Saturday, November 6, 2010
Santa Fe Chicken Chili
Santa Fe Chicken Chili
2 lb boneless skinless chicken breasts, cut into 1/2 inch cubes
4 medium sweet red peppers, diced
4 garlic cloves, chopped
2 large onions, chopped
1/4 cup olive or vegetable oil
3 tablespoons chili power
2 teaspoons ground cumin
2 cans (15 1/2 oz) kidney beans, rinsed and drained
1/4 teaspoon cayenne pepper
1 can (28) oz diced tomatoes, undrained
2 cans (14 1/2 oz each) chicken broth
1 jar (12 oz) salsa
1 package (10 oz) frozen corn
1/2 teaspoon salt
1/2 teaspoon pepper
In a 15 qt kettle or Dutch oven over medium heat, saute chicken, peppers, garlic, and onions in oil until the chicken is no longer pink and vegetables are tender, about 5-7 minutes.
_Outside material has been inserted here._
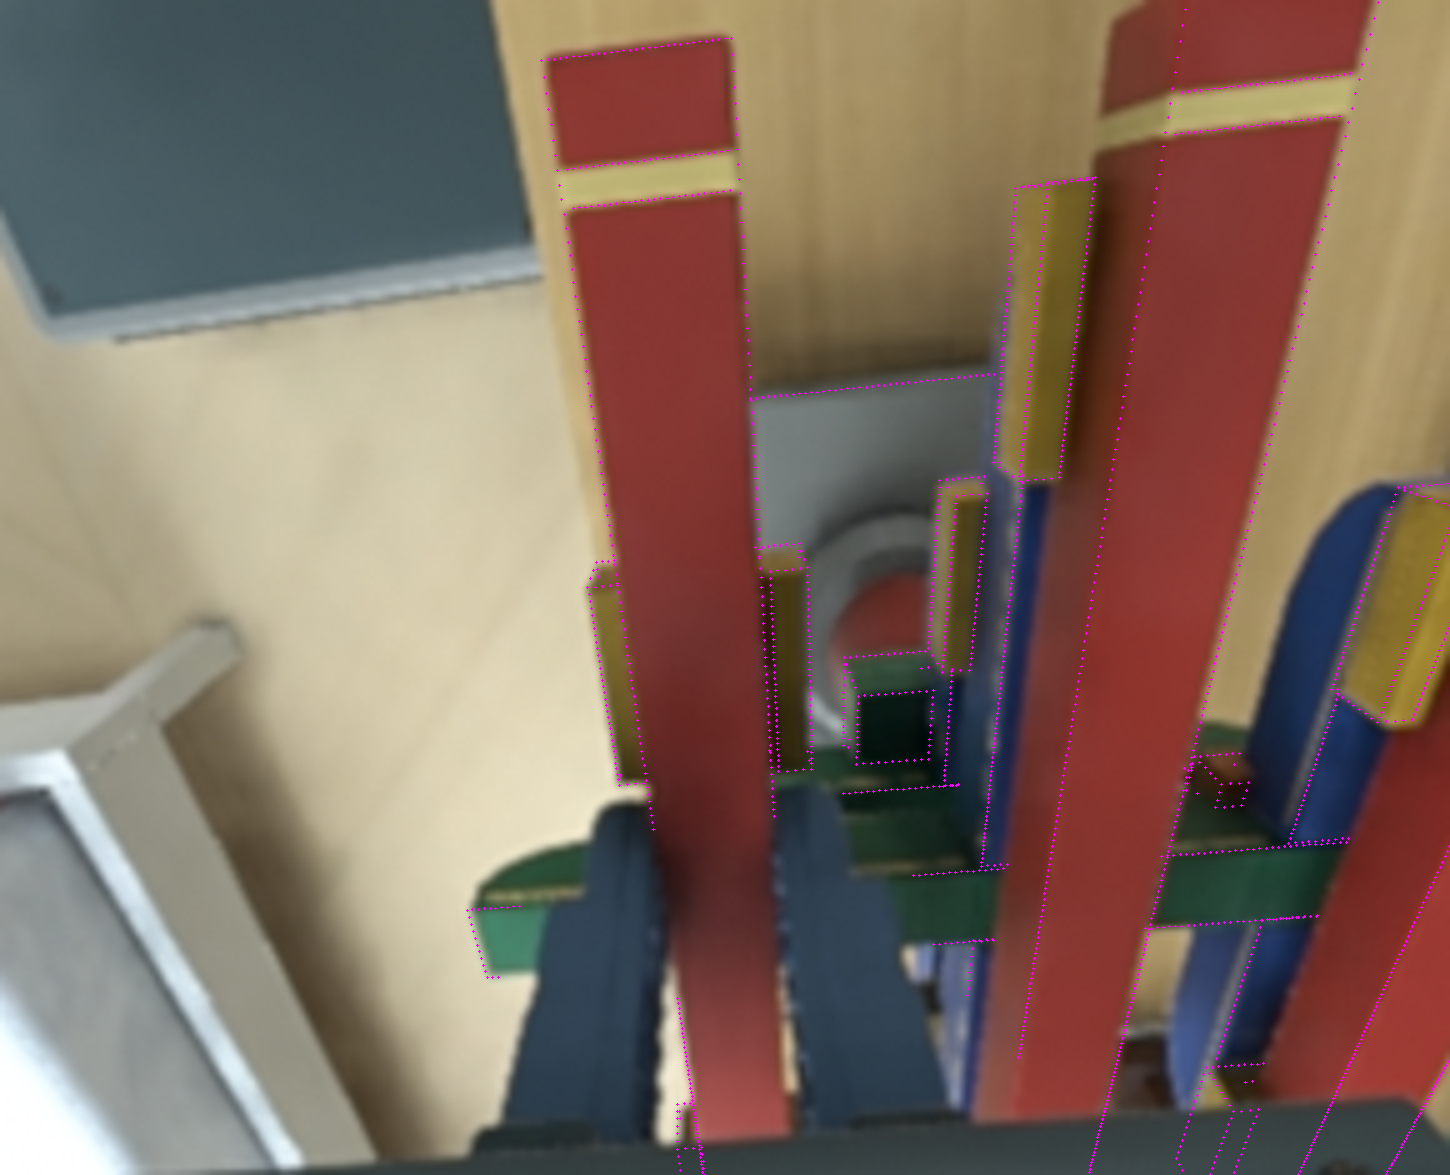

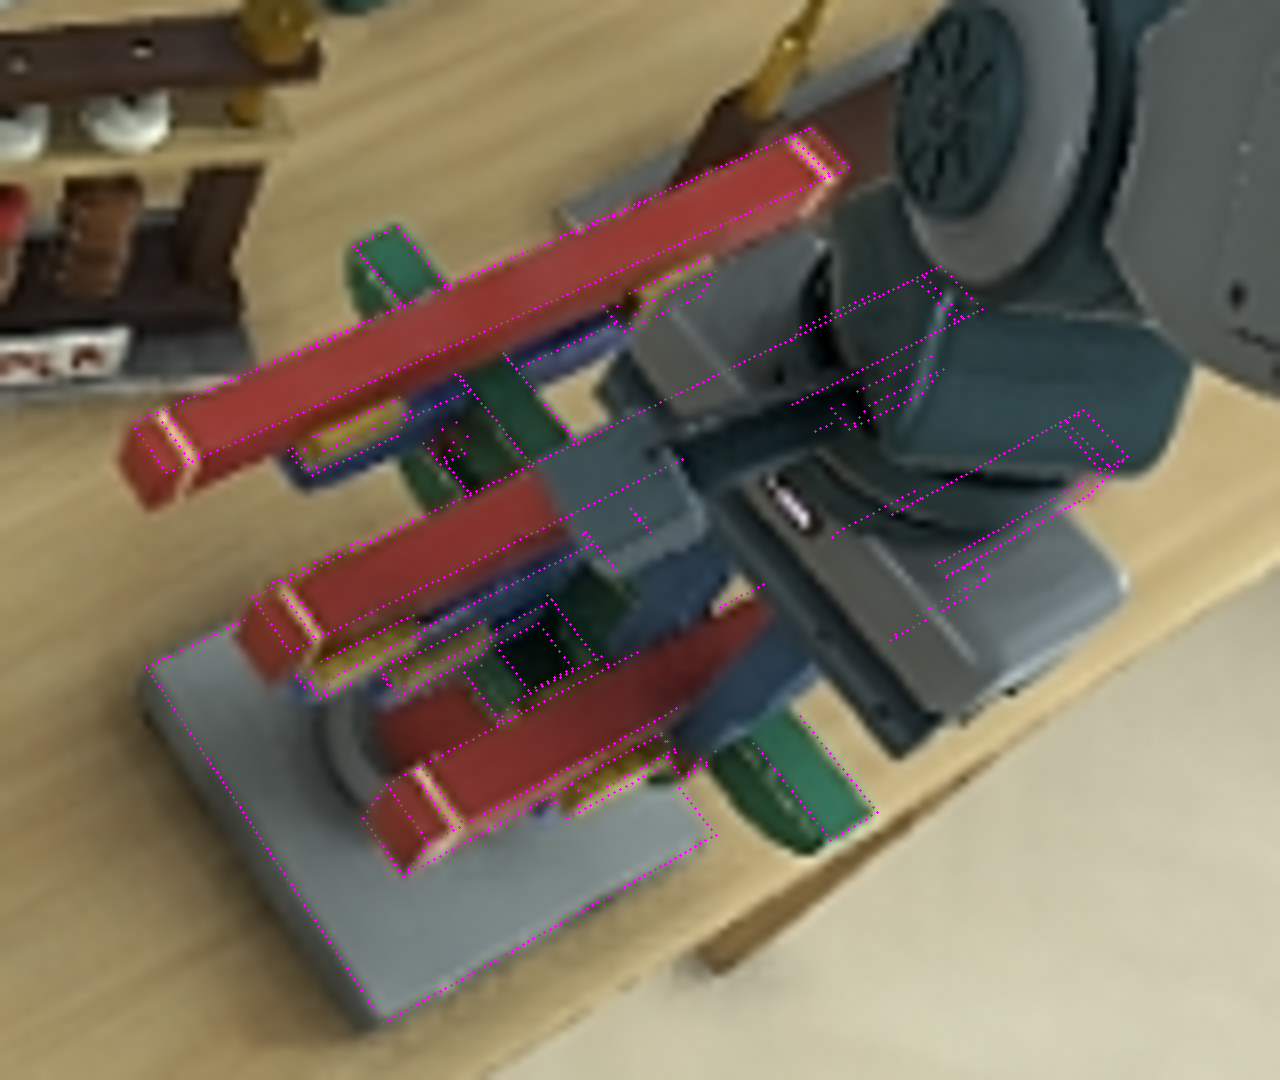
Add chili powder, cumin, and cayenne pepper; cook and stir for about 1 minute. Add the tomatoes and broth; bring to a boil. Reduce heat; simmer, uncovered for 15 minutes. Stir in remaining ingredients; bring to a boil. Reduct heat; cover and simmer for 10-15 minutes or until the chicken is tender. Yield: 14-16 servings (4 qts)
Great to have with corn bread, sprinkle cheese on top. Sometimes I use pinto beans instead of kidney beans.
Hope you enjoy on the cold winter days.